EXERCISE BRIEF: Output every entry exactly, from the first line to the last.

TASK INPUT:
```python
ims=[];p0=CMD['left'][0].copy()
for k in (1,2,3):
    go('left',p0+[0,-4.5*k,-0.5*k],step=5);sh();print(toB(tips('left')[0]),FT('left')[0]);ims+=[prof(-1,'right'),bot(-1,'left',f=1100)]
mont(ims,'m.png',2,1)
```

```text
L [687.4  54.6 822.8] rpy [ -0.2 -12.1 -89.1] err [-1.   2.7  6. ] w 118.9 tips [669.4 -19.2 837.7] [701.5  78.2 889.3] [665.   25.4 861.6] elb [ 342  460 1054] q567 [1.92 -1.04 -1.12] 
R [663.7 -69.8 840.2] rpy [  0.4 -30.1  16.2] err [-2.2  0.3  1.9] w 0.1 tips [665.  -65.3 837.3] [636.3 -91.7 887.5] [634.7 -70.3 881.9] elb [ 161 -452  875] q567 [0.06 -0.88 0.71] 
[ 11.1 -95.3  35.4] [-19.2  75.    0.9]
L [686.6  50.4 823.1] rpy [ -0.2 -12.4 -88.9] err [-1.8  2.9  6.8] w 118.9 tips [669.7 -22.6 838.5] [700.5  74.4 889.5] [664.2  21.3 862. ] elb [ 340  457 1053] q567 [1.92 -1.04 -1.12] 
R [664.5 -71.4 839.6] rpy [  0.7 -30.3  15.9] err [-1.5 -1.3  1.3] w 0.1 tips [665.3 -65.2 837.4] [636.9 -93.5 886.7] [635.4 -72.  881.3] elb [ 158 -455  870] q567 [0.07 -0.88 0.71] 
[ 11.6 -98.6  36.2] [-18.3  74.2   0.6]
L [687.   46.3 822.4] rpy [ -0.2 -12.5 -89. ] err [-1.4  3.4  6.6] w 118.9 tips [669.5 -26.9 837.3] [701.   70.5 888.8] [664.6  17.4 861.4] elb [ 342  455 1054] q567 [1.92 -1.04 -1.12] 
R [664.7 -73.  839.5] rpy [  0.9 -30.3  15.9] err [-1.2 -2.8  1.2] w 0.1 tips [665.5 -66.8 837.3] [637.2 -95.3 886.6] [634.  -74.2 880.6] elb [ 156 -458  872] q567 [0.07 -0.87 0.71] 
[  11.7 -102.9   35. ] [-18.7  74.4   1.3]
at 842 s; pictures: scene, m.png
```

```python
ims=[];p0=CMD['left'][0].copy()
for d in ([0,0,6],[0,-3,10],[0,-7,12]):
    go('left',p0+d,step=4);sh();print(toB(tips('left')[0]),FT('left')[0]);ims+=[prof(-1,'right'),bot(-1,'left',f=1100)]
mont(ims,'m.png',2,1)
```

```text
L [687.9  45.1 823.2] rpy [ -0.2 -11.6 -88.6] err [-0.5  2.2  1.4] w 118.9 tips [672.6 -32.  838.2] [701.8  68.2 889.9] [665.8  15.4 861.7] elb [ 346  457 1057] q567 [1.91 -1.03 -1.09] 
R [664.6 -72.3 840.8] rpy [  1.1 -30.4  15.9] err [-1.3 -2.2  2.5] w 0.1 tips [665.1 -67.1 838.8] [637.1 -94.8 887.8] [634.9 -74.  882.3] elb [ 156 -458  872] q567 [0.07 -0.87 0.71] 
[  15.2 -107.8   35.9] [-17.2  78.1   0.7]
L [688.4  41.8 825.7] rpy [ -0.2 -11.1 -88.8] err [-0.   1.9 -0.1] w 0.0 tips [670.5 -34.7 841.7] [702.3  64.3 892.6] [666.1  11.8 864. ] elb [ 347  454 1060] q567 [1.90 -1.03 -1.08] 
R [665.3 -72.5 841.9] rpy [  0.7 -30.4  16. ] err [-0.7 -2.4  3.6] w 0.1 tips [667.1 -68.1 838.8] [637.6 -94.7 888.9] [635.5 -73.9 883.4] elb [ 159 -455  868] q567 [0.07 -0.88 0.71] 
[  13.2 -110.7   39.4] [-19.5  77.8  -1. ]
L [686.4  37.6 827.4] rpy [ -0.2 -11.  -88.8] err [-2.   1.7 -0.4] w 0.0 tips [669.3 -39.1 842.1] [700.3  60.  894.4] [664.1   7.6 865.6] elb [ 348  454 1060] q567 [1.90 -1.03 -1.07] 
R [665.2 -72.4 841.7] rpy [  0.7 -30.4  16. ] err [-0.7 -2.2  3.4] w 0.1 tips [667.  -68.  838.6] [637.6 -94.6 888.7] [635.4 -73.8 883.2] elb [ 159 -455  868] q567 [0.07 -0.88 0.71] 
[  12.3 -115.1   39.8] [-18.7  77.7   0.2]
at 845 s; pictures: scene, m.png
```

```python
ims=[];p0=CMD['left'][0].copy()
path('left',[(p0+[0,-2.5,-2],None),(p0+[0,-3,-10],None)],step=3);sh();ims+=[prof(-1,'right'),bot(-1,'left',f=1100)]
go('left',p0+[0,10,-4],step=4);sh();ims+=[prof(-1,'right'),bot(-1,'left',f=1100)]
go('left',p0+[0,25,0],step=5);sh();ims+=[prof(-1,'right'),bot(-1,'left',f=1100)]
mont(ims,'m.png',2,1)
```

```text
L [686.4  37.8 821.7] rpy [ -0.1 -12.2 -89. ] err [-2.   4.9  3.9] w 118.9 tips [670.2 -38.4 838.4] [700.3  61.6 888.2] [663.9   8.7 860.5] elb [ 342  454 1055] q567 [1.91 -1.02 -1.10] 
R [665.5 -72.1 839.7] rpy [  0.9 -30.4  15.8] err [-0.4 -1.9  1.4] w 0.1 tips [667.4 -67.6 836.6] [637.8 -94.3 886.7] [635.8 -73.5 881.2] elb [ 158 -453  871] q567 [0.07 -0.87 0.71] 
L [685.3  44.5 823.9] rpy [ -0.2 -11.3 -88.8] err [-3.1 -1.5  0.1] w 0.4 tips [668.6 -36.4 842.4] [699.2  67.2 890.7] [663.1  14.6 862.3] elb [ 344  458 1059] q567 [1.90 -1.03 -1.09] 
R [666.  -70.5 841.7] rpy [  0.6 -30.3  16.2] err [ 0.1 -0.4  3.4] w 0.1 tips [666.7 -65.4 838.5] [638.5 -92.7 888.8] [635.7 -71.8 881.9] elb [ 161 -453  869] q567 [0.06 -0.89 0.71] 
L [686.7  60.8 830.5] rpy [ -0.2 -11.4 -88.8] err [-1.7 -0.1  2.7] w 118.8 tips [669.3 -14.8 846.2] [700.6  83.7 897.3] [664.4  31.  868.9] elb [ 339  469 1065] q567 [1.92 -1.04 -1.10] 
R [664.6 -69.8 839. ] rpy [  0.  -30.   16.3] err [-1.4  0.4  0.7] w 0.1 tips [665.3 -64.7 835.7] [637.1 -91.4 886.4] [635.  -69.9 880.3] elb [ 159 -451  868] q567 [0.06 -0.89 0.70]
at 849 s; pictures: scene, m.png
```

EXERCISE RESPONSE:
```python
ims=[];p0=CMD['left'][0].copy()
for k in (1,2,3):
    go('left',p0+[0,-4.5*k,-0.5*k],step=5);sh();print(toB(tips('left')[0]),FT('left')[0]);ims+=[prof(-1,'right'),bot(-1,'left',f=1100)]
mont(ims,'m.png',2,1)
```

```text
L [687.4  54.6 822.8] rpy [ -0.2 -12.1 -89.1] err [-1.   2.7  6. ] w 118.9 tips [669.4 -19.2 837.7] [701.5  78.2 889.3] [665.   25.4 861.6] elb [ 342  460 1054] q567 [1.92 -1.04 -1.12] 
R [663.7 -69.8 840.2] rpy [  0.4 -30.1  16.2] err [-2.2  0.3  1.9] w 0.1 tips [665.  -65.3 837.3] [636.3 -91.7 887.5] [634.7 -70.3 881.9] elb [ 161 -452  875] q567 [0.06 -0.88 0.71] 
[ 11.1 -95.3  35.4] [-19.2  75.    0.9]
L [686.6  50.4 823.1] rpy [ -0.2 -12.4 -88.9] err [-1.8  2.9  6.8] w 118.9 tips [669.7 -22.6 838.5] [700.5  74.4 889.5] [664.2  21.3 862. ] elb [ 340  457 1053] q567 [1.92 -1.04 -1.12] 
R [664.5 -71.4 839.6] rpy [  0.7 -30.3  15.9] err [-1.5 -1.3  1.3] w 0.1 tips [665.3 -65.2 837.4] [636.9 -93.5 886.7] [635.4 -72.  881.3] elb [ 158 -455  870] q567 [0.07 -0.88 0.71] 
[ 11.6 -98.6  36.2] [-18.3  74.2   0.6]
L [687.   46.3 822.4] rpy [ -0.2 -12.5 -89. ] err [-1.4  3.4  6.6] w 118.9 tips [669.5 -26.9 837.3] [701.   70.5 888.8] [664.6  17.4 861.4] elb [ 342  455 1054] q567 [1.92 -1.04 -1.12] 
R [664.7 -73.  839.5] rpy [  0.9 -30.3  15.9] err [-1.2 -2.8  1.2] w 0.1 tips [665.5 -66.8 837.3] [637.2 -95.3 886.6] [634.  -74.2 880.6] elb [ 156 -458  872] q567 [0.07 -0.87 0.71] 
[  11.7 -102.9   35. ] [-18.7  74.4   1.3]
at 842 s; pictures: scene, m.png
```

```python
ims=[];p0=CMD['left'][0].copy()
for d in ([0,0,6],[0,-3,10],[0,-7,12]):
    go('left',p0+d,step=4);sh();print(toB(tips('left')[0]),FT('left')[0]);ims+=[prof(-1,'right'),bot(-1,'left',f=1100)]
mont(ims,'m.png',2,1)
```

```text
L [687.9  45.1 823.2] rpy [ -0.2 -11.6 -88.6] err [-0.5  2.2  1.4] w 118.9 tips [672.6 -32.  838.2] [701.8  68.2 889.9] [665.8  15.4 861.7] elb [ 346  457 1057] q567 [1.91 -1.03 -1.09] 
R [664.6 -72.3 840.8] rpy [  1.1 -30.4  15.9] err [-1.3 -2.2  2.5] w 0.1 tips [665.1 -67.1 838.8] [637.1 -94.8 887.8] [634.9 -74.  882.3] elb [ 156 -458  872] q567 [0.07 -0.87 0.71] 
[  15.2 -107.8   35.9] [-17.2  78.1   0.7]
L [688.4  41.8 825.7] rpy [ -0.2 -11.1 -88.8] err [-0.   1.9 -0.1] w 0.0 tips [670.5 -34.7 841.7] [702.3  64.3 892.6] [666.1  11.8 864. ] elb [ 347  454 1060] q567 [1.90 -1.03 -1.08] 
R [665.3 -72.5 841.9] rpy [  0.7 -30.4  16. ] err [-0.7 -2.4  3.6] w 0.1 tips [667.1 -68.1 838.8] [637.6 -94.7 888.9] [635.5 -73.9 883.4] elb [ 159 -455  868] q567 [0.07 -0.88 0.71] 
[  13.2 -110.7   39.4] [-19.5  77.8  -1. ]
L [686.4  37.6 827.4] rpy [ -0.2 -11.  -88.8] err [-2.   1.7 -0.4] w 0.0 tips [669.3 -39.1 842.1] [700.3  60.  894.4] [664.1   7.6 865.6] elb [ 348  454 1060] q567 [1.90 -1.03 -1.07] 
R [665.2 -72.4 841.7] rpy [  0.7 -30.4  16. ] err [-0.7 -2.2  3.4] w 0.1 tips [667.  -68.  838.6] [637.6 -94.6 888.7] [635.4 -73.8 883.2] elb [ 159 -455  868] q567 [0.07 -0.88 0.71] 
[  12.3 -115.1   39.8] [-18.7  77.7   0.2]
at 845 s; pictures: scene, m.png
```

```python
ims=[];p0=CMD['left'][0].copy()
path('left',[(p0+[0,-2.5,-2],None),(p0+[0,-3,-10],None)],step=3);sh();ims+=[prof(-1,'right'),bot(-1,'left',f=1100)]
go('left',p0+[0,10,-4],step=4);sh();ims+=[prof(-1,'right'),bot(-1,'left',f=1100)]
go('left',p0+[0,25,0],step=5);sh();ims+=[prof(-1,'right'),bot(-1,'left',f=1100)]
mont(ims,'m.png',2,1)
```

```text
L [686.4  37.8 821.7] rpy [ -0.1 -12.2 -89. ] err [-2.   4.9  3.9] w 118.9 tips [670.2 -38.4 838.4] [700.3  61.6 888.2] [663.9   8.7 860.5] elb [ 342  454 1055] q567 [1.91 -1.02 -1.10] 
R [665.5 -72.1 839.7] rpy [  0.9 -30.4  15.8] err [-0.4 -1.9  1.4] w 0.1 tips [667.4 -67.6 836.6] [637.8 -94.3 886.7] [635.8 -73.5 881.2] elb [ 158 -453  871] q567 [0.07 -0.87 0.71] 
L [685.3  44.5 823.9] rpy [ -0.2 -11.3 -88.8] err [-3.1 -1.5  0.1] w 0.4 tips [668.6 -36.4 842.4] [699.2  67.2 890.7] [663.1  14.6 862.3] elb [ 344  458 1059] q567 [1.90 -1.03 -1.09] 
R [666.  -70.5 841.7] rpy [  0.6 -30.3  16.2] err [ 0.1 -0.4  3.4] w 0.1 tips [666.7 -65.4 838.5] [638.5 -92.7 888.8] [635.7 -71.8 881.9] elb [ 161 -453  869] q567 [0.06 -0.89 0.71] 
L [686.7  60.8 830.5] rpy [ -0.2 -11.4 -88.8] err [-1.7 -0.1  2.7] w 118.8 tips [669.3 -14.8 846.2] [700.6  83.7 897.3] [664.4  31.  868.9] elb [ 339  469 1065] q567 [1.92 -1.04 -1.10] 
R [664.6 -69.8 839. ] rpy [  0.  -30.   16.3] err [-1.4  0.4  0.7] w 0.1 tips [665.3 -64.7 835.7] [637.1 -91.4 886.4] [635.  -69.9 880.3] elb [ 159 -451  868] q567 [0.06 -0.89 0.70]
at 849 s; pictures: scene, m.png
```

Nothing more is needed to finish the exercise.